Nevertheless, I went to the first appointment. The biopsy report was in my purse, but wanted to hear his interpretation. That report clarified my type of breast cancer, the size of the tumors and location, all of which have a tremendous bearing on treatment. But first I asked about taking certain bone-strengthening agents in the presence of breast cancer, recommended in recent research. “Don’t even worry about such things. You won’t need it,” he said, this despite the existing guidelines. Moreover, he did not even discuss the pathology report, but recommended I see a certain surgeon, saying, “Go get your breast removed and come back to me, and then I will take care of you.”

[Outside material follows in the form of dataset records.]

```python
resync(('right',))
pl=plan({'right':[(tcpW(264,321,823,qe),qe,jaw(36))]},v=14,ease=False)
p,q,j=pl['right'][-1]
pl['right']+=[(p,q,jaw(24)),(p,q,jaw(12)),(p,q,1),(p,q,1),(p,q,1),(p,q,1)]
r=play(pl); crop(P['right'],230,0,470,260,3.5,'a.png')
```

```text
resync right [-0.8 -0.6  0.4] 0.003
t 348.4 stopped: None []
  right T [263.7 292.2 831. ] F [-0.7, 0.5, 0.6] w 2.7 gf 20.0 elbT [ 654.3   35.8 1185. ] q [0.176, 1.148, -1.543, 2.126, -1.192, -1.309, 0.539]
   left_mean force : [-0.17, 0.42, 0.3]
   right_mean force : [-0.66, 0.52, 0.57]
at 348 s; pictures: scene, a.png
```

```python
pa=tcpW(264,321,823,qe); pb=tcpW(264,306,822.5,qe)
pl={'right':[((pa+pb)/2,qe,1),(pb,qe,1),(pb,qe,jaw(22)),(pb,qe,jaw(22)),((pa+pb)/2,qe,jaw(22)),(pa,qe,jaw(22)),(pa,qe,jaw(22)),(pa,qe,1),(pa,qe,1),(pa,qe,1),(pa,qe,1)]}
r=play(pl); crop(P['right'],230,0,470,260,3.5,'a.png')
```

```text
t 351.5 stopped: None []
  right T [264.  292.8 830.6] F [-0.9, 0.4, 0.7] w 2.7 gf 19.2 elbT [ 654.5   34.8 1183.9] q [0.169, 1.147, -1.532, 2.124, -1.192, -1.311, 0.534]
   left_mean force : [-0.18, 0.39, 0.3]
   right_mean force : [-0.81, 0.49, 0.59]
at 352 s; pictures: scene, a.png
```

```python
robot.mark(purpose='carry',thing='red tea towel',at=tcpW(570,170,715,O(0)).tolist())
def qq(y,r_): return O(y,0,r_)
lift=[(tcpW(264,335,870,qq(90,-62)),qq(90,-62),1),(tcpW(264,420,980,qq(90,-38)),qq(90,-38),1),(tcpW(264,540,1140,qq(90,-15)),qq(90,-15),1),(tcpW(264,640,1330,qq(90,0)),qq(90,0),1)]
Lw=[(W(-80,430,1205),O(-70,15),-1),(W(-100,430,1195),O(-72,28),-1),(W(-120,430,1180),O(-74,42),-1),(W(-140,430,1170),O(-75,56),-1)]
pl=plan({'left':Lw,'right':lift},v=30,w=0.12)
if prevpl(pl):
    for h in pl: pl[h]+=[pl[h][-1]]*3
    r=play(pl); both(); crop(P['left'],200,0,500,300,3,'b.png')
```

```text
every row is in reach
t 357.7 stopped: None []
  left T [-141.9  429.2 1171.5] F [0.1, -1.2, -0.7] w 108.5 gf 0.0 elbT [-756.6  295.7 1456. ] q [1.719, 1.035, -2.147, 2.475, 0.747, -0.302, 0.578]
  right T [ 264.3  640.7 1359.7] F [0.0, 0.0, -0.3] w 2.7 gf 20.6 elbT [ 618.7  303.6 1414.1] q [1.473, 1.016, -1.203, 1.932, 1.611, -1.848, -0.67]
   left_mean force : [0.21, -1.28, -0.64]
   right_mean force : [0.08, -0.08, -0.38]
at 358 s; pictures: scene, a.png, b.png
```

More stunning than this statement was to learn that the surgeon was especially skilled in abdominal and vascular surgery. Closer to the breast than the prostate, I thought but still not close enough! He did not sound like the type of doctor who could do the best breast surgery on me, nor would he have the expertise to determine the level of surgery—lumpectomy, mastectomy or reconstruction.

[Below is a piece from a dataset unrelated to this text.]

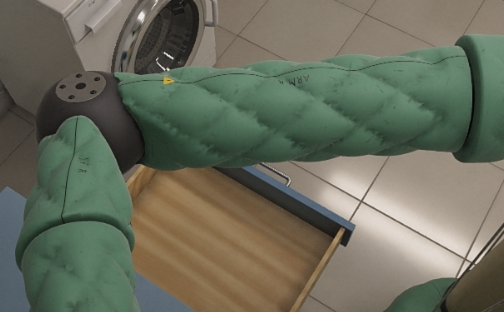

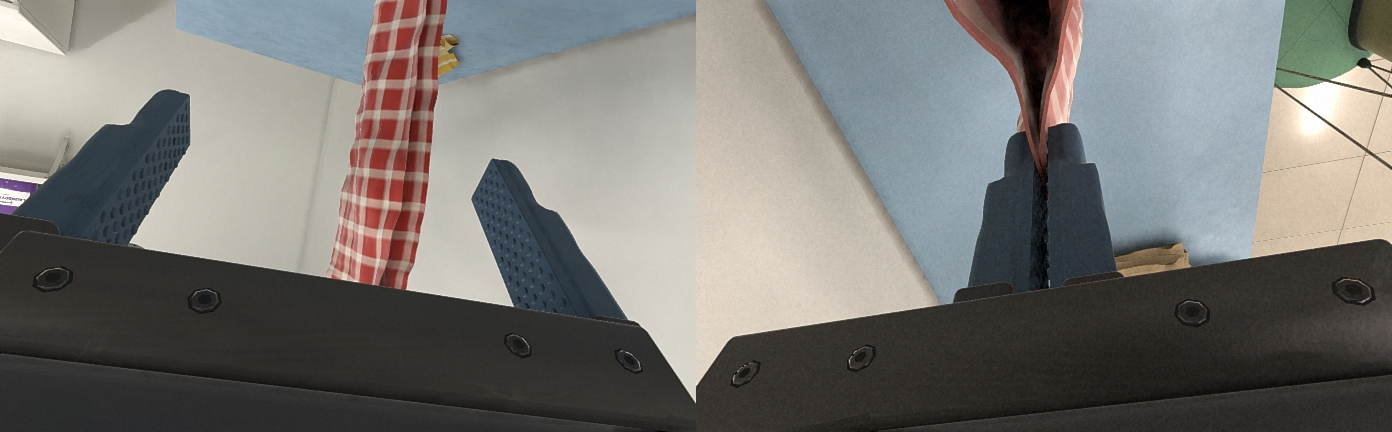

The HMO had no particular experts in breast cancer, as “they all can do it,” as an explanation. I quickly shifted back to Medicare, and sought the expertise of a surgeon from a breast center in an academic center. My first appointment was thorough, the pathology discussed at length, as was the size and location of the tumors, which required a complete mastectomy. I understood that I was not a candidate for a lumpectomy, but was offered immediate reconstruction and to anticipate taking hormone inhibitors for the coming years.
In a short time, I had the necessary mastectomy and reconstruction, was set up with a physical therapist, and was comfortable enough to travel overseas just two weeks after surgery. I just don’t think that the prostate guy and the abdominal surgeon would have made that possible!

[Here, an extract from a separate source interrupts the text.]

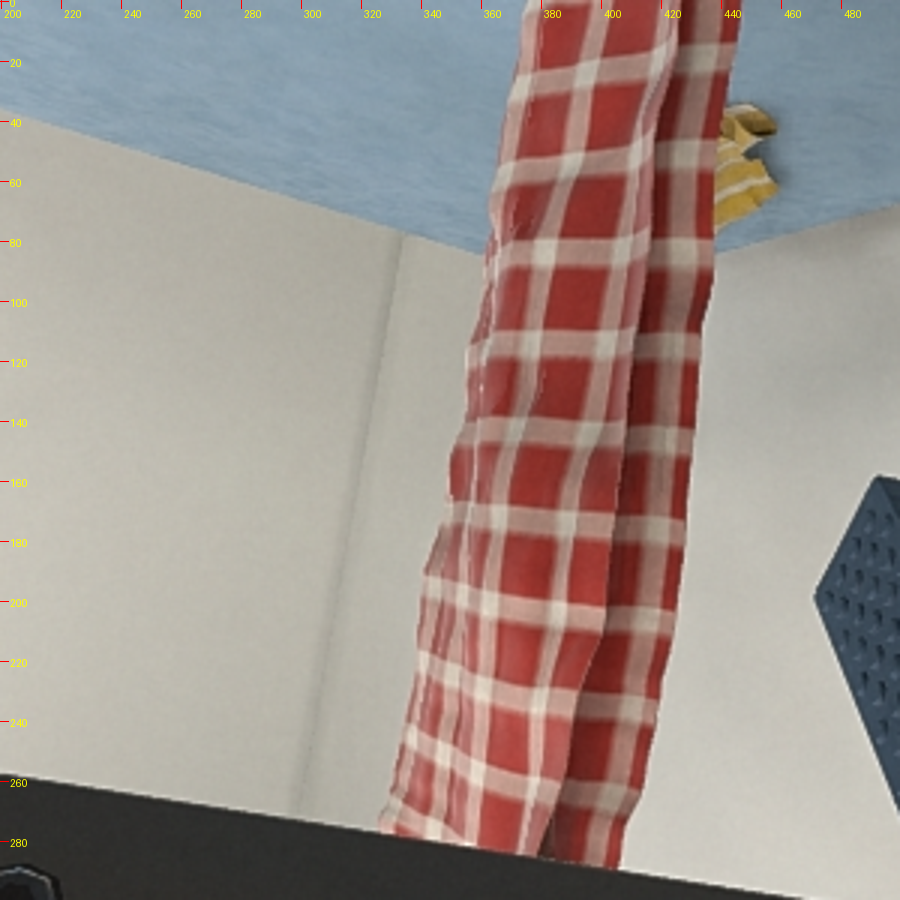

What makes you a valuable member of PatientsLikeMe when you are not dealing with the daily impact of either of your cancers?
I have asked myself what value I might bring to PatientsLikeMe, and to other patient-to-patient forums for several years. As I had discussed earlier, this role may be unique inside PatientsLikeMe, as most patients are dealing actively with treatment. My profile of how I feel is pretty boring, as I am happy and healthy 99% of the time. But my example might also be of value to other patients who confront serious diseases and find relief from the disease itself, yet never from the anxiety and impact of that illness. I might also be an example of more patients to come, who successfully conquer a cancer — for some time — only to have it return years later, or another take its place.
As cancer and other illnesses are becoming more like chronic illnesses than swift and savage killers, the affected patients and their families are changed forever. Never again will an odd bump or lingering cough pass unnoticed, nor will the fear that the cancer, in its drive to survive, will emerge again.
In addition, many of us are here because we did not get a good diagnosis early in the course of the disease, which may have cost us years of health or even a cure. Much of that should be attributed to the tenacity of diseases or our own cells missing a step at an inopportune time. However, a system which helps the patient work to get a diagnosis earlier, and one which teaches him how to engage his doctor in better care is possible, and the most effective way to benefit all of us.
Thus, my emphasis in PatientsLikeMe will continue to be an example of how one must learn to be engaged with one’s own health, knowing that this will vary from patient to patient, and from event to event. Engagement is a dynamic process, but is empowering, which alone can have a healing effect on the patient. I would hope other patients would recognize the value of their input into the research questions, that they support clinical trials, and work to create partnerships with all their healthcare providers.